Building Modern Laravel APIs: Authentication with JWT
Add JWT auth to a Laravel API with register, login, refresh, and logout flows using Form Request DTOs, Action classes, and auth:api middleware.
Authentication is one of those things you cannot afford to get wrong. Get it right and it is invisible - it just works, every request is secure, and nobody thinks about it. Get it wrong and you are dealing with security incidents, token leaks, and the kind of technical debt that compounds fast.
In this article we are going to implement JWT authentication properly for Pulse-Link. We already configured the JWT guard in Article 1 and protected our lead routes with auth:api middleware - but right now there is no way to actually get a token. No registration, no login, no refresh. That changes today.

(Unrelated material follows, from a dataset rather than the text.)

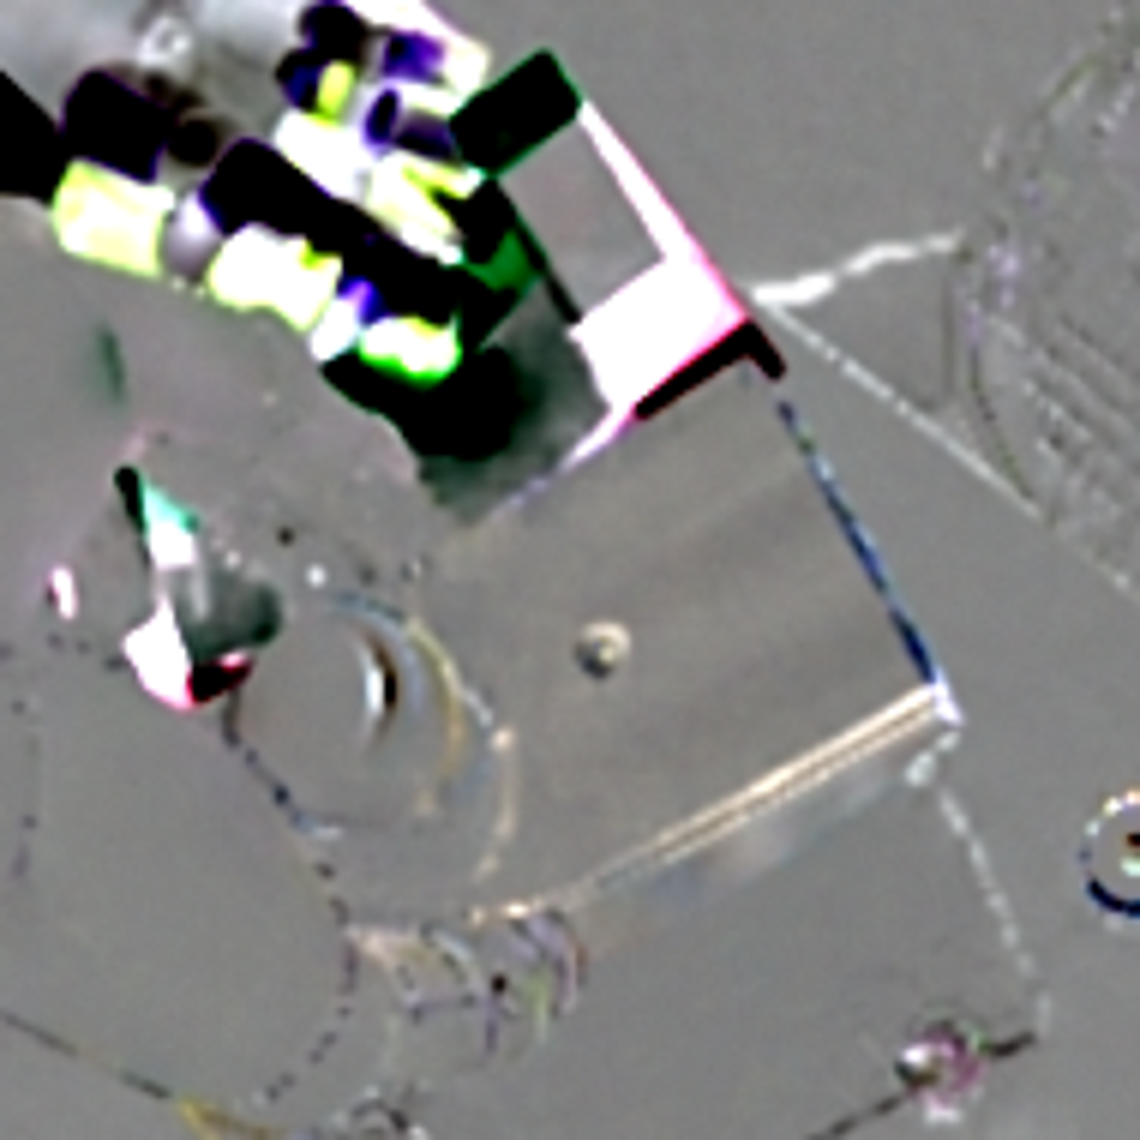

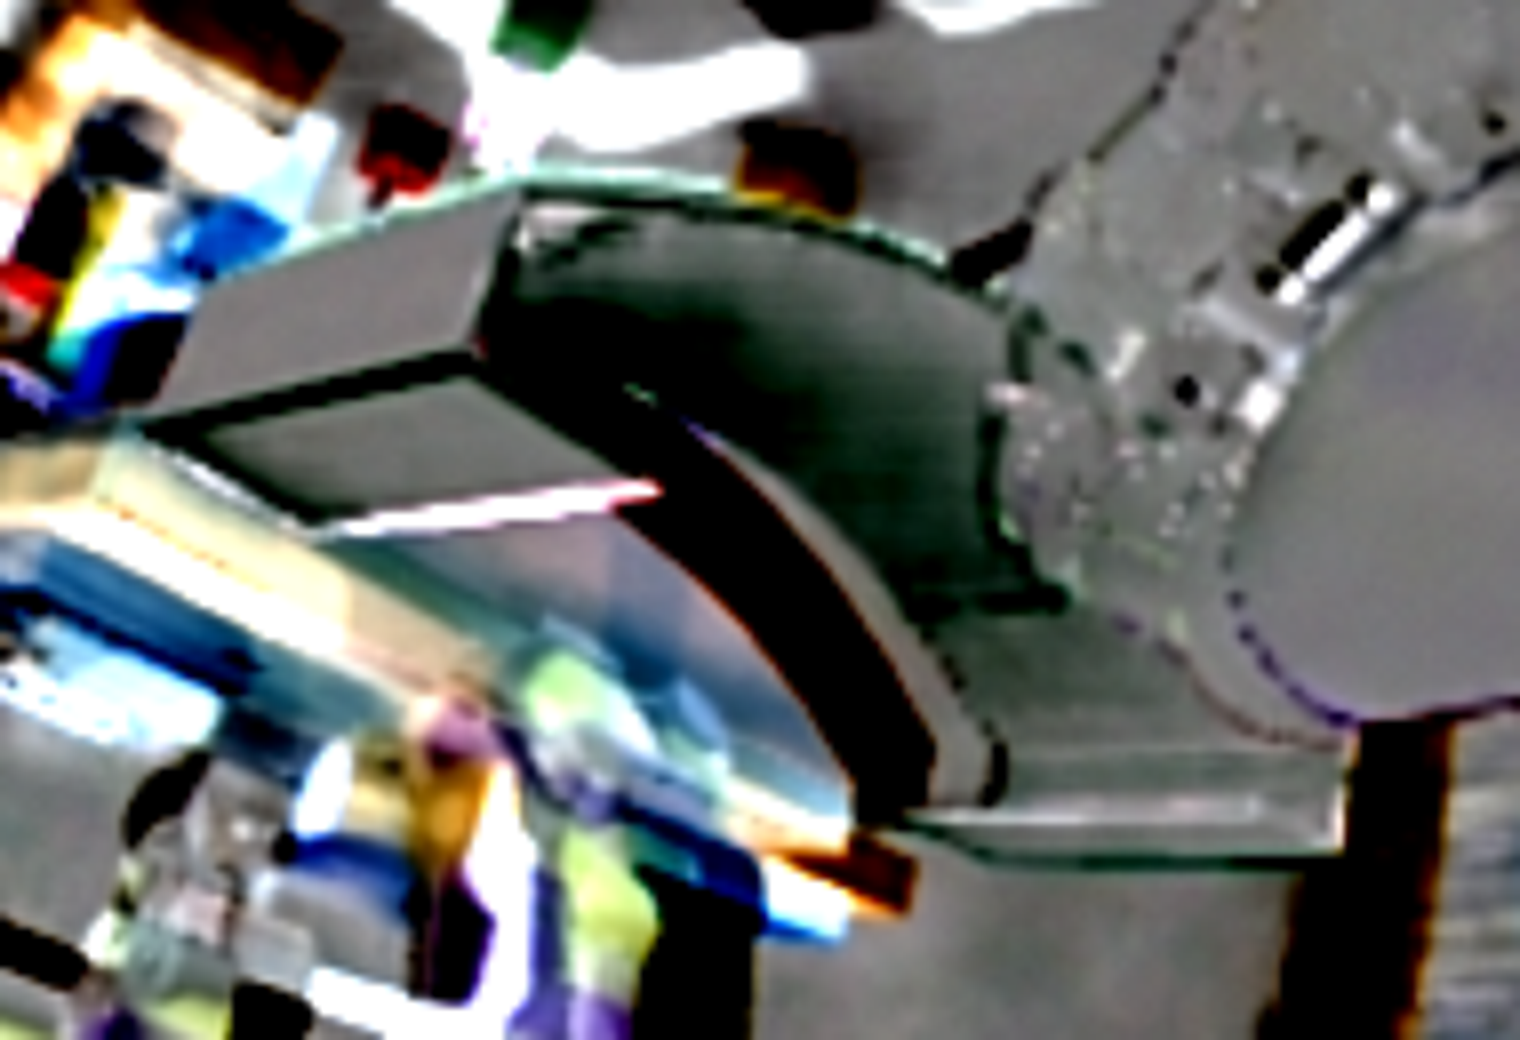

By the end of this article we will have a complete authentication flow: users can register, log in, refresh their tokens, and log out. And it will all follow the same patterns we have established - invokable controllers, Form Request DTOs, Action classes, and Problem+JSON errors.
How JWT Works in This Context
Before we write any code, it is worth being clear about what JWT gives us and why it is the right choice for a pure API application like Pulse-Link.
JSON Web Tokens are self-contained. The token itself contains the user’s identity encoded as a signed payload. When a request comes in with a JWT in the Authorization header, the server verifies the signature and decodes the payload - no database lookup required. That stateless nature is exactly what we want in a high-performance ingestion engine.
Compare that to Laravel Sanctum, which stores tokens in the database and does a lookup on every request. For a web application with session-based auth, Sanctum is the right tool. For a pure API that needs to scale horizontally and avoid per-request database overhead, JWT is the better fit.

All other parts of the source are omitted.